Siempre hay debate y nunca conviene evitarlo del todo, aunque se soslayen por impertinentes los dicterios ofensivos y los recursos a los golpes directos, muy eficaces en la polémica callejera, pero poco recomendables en la serenidad de la cátedra. Porque la cátedra tiene necesariamente que ser serena. Cuando el profesor manifiesta su iracundia, pierde seriedad y cae fácilmente en el ridículo, algo que debe evitarse como el peligro mayor que puede amenazar la integridad de un catedrático. El ridículo y el aburrimiento son los enemigos declarados: el primero en un sentido absoluto y total, un profesor ridículo, es inadmisible. En cambio un profesor aburrido puede tolerarse dentro de ciertos límites y con la seguridad de que conoce bien sus asuntos y es capaz de impartir una enseñanza saludable. Contra ambos flagelos es siempre aconsejable el uso de una discreta ironía. Entendámonos bien: la ironía no es el sarcasmo ni la burla, es el uso suave y matizado de un escepticismo muy ligero que afecta tanto al catedrático como a sus oyentes y los hacen partícipes de una cierta ignorancia extensible a todos los conocimientos humanos. Sabemos que dos y dos son cuatro, pero si damos a entender que esta seguridad plúmbea adviene solamente con los entes de razón, ponemos a nuestra afirmación un límite sereno y sonriente que nos devuelve más tranquilos a la perpleja inseguridad de los otros conocimientos. Gilson solía decir que el pensador moderno pensaba, allí donde el antiguo trataba de conocer y con esta suave advertencia nos ponía en guardia contra los abusos de la lógica en el accidentado terreno de la filosofía.

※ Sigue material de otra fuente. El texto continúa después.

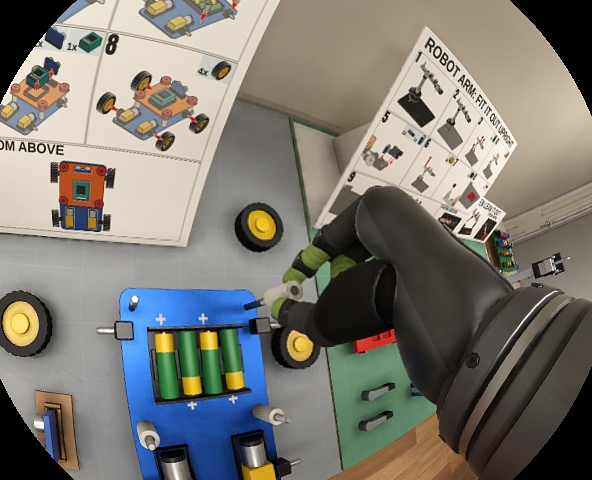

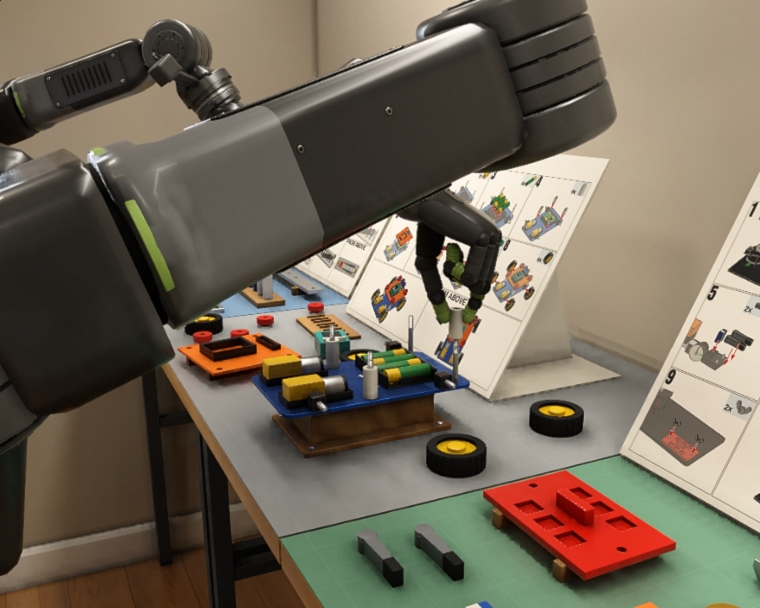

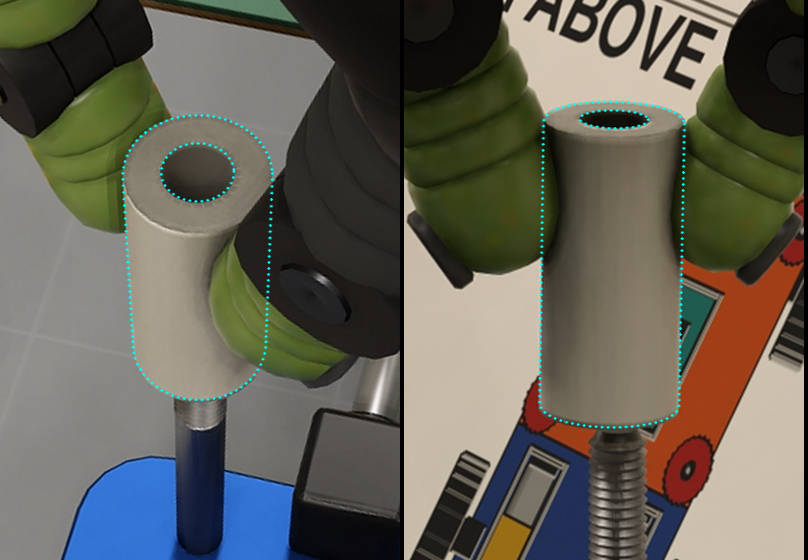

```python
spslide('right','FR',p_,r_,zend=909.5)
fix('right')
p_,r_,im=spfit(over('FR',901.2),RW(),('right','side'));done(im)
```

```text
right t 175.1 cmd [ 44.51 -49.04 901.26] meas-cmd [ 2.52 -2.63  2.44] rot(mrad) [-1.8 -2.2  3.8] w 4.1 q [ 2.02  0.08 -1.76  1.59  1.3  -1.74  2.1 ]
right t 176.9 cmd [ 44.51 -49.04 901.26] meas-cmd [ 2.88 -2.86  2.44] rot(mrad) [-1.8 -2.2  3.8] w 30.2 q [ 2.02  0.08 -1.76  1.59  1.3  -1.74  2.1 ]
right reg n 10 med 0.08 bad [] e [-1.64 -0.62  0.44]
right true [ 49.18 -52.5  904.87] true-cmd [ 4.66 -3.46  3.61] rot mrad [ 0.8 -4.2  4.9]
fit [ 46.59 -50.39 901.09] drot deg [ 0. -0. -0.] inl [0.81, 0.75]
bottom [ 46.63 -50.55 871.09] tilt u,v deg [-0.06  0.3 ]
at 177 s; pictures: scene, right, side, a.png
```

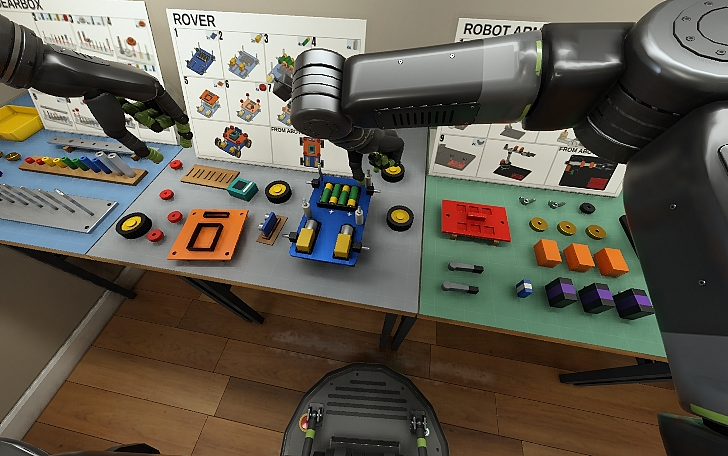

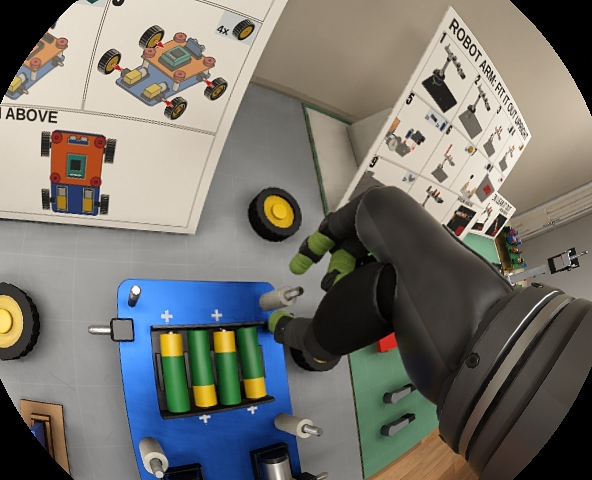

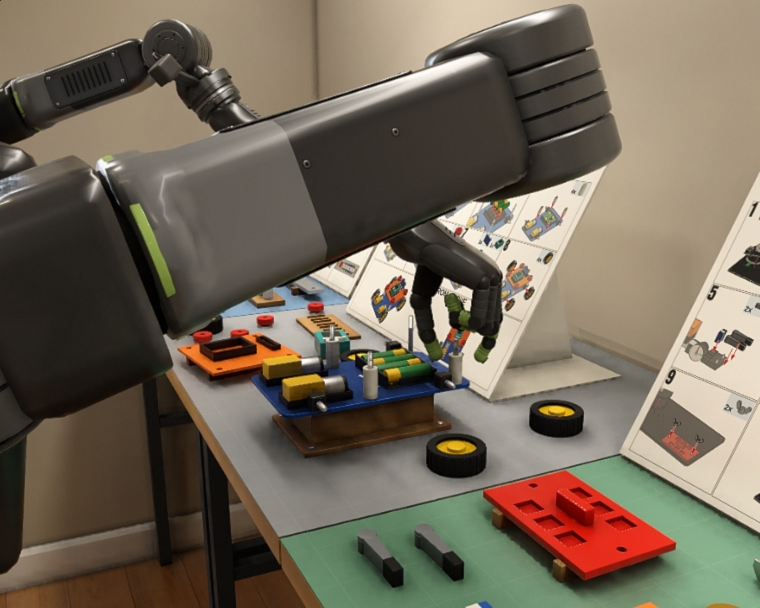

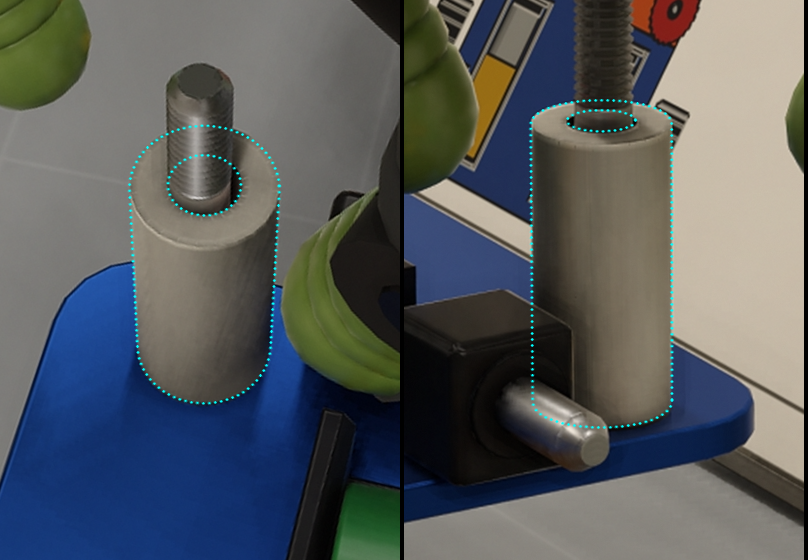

Cuando examinamos una obra literaria lo primero que se impone a nuestra consideración es el carácter del estilo: oratorio, homilético, catedrático, narrativo o dialogado y esto sucede en cualquier género literario, incluso en aquellas composiciones poéticas que por su brevedad podrían escapar a una apreciación de esta naturaleza. En Juan Ramón Jiménez predomina siempre el acento narrativo: ya se asome por la verja de un viejo parque desierto o se quede un instante en el balcón a solas con su enamorada. Antonio Machado es un orador sumamente parco y sobrio, pero decidido a marcar las tierras de Alvar González en el corazón de España con la decisiva tristeza de sus campos solitarios o increpar a Dios por haberle quitado lo que él más quería y haberlo dejado al fin en su coloquio con el mar. Unamuno era decididamente homilético y su vocación sacerdotal se hacía sentir en todo lo que escribía, así fuera en abierta polémica con la Iglesia. Ramiro de Maeztu y José Ortega y Gasset fueron dos profesores y como catedráticos universales asumieron, por su cuenta y riesgo, la faena de informar a los españoles de su época todo cuanto podía servirles para colocarlos en el nivel de los tiempos.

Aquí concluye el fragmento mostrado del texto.